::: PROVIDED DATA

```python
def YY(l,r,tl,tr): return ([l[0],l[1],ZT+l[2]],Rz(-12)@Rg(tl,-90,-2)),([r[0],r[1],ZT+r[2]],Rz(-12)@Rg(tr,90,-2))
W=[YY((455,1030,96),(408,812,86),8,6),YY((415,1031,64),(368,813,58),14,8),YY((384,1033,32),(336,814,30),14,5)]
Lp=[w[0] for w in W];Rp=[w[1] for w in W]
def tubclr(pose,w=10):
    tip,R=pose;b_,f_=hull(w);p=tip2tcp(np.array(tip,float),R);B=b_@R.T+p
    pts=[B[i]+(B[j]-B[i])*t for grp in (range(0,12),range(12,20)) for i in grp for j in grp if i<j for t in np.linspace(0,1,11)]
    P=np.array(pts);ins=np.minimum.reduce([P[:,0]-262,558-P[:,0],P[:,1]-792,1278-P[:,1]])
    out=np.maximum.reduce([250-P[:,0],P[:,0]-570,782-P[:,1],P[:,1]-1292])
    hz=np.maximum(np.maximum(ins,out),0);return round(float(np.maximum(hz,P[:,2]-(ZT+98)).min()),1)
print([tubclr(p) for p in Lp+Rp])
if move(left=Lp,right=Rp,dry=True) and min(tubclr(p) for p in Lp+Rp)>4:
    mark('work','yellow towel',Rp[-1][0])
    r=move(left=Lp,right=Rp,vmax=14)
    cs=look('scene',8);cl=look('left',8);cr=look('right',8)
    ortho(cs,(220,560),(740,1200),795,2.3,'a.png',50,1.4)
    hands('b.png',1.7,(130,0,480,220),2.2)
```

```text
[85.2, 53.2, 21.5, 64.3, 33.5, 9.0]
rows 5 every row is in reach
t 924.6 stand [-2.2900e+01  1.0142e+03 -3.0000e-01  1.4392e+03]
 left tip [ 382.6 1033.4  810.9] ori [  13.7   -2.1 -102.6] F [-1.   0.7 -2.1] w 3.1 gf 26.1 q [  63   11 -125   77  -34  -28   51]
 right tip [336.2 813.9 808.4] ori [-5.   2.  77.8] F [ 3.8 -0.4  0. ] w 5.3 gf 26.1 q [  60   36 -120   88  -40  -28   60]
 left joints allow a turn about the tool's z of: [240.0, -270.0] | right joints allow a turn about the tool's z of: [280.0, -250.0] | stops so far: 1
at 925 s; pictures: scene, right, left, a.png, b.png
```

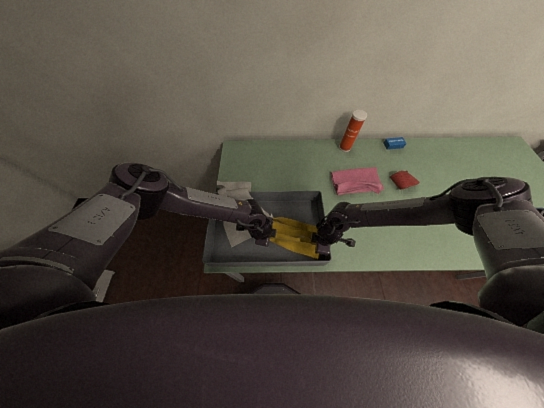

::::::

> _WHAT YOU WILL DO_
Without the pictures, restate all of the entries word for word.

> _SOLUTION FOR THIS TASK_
```python
def YY(l,r,tl,tr): return ([l[0],l[1],ZT+l[2]],Rz(-12)@Rg(tl,-90,-2)),([r[0],r[1],ZT+r[2]],Rz(-12)@Rg(tr,90,-2))
W=[YY((455,1030,96),(408,812,86),8,6),YY((415,1031,64),(368,813,58),14,8),YY((384,1033,32),(336,814,30),14,5)]
Lp=[w[0] for w in W];Rp=[w[1] for w in W]
def tubclr(pose,w=10):
    tip,R=pose;b_,f_=hull(w);p=tip2tcp(np.array(tip,float),R);B=b_@R.T+p
    pts=[B[i]+(B[j]-B[i])*t for grp in (range(0,12),range(12,20)) for i in grp for j in grp if i<j for t in np.linspace(0,1,11)]
    P=np.array(pts);ins=np.minimum.reduce([P[:,0]-262,558-P[:,0],P[:,1]-792,1278-P[:,1]])
    out=np.maximum.reduce([250-P[:,0],P[:,0]-570,782-P[:,1],P[:,1]-1292])
    hz=np.maximum(np.maximum(ins,out),0);return round(float(np.maximum(hz,P[:,2]-(ZT+98)).min()),1)
print([tubclr(p) for p in Lp+Rp])
if move(left=Lp,right=Rp,dry=True) and min(tubclr(p) for p in Lp+Rp)>4:
    mark('work','yellow towel',Rp[-1][0])
    r=move(left=Lp,right=Rp,vmax=14)
    cs=look('scene',8);cl=look('left',8);cr=look('right',8)
    ortho(cs,(220,560),(740,1200),795,2.3,'a.png',50,1.4)
    hands('b.png',1.7,(130,0,480,220),2.2)
```

```text
[85.2, 53.2, 21.5, 64.3, 33.5, 9.0]
rows 5 every row is in reach
t 924.6 stand [-2.2900e+01  1.0142e+03 -3.0000e-01  1.4392e+03]
 left tip [ 382.6 1033.4  810.9] ori [  13.7   -2.1 -102.6] F [-1.   0.7 -2.1] w 3.1 gf 26.1 q [  63   11 -125   77  -34  -28   51]
 right tip [336.2 813.9 808.4] ori [-5.   2.  77.8] F [ 3.8 -0.4  0. ] w 5.3 gf 26.1 q [  60   36 -120   88  -40  -28   60]
 left joints allow a turn about the tool's z of: [240.0, -270.0] | right joints allow a turn about the tool's z of: [280.0, -250.0] | stops so far: 1
at 925 s; pictures: scene, right, left, a.png, b.png
```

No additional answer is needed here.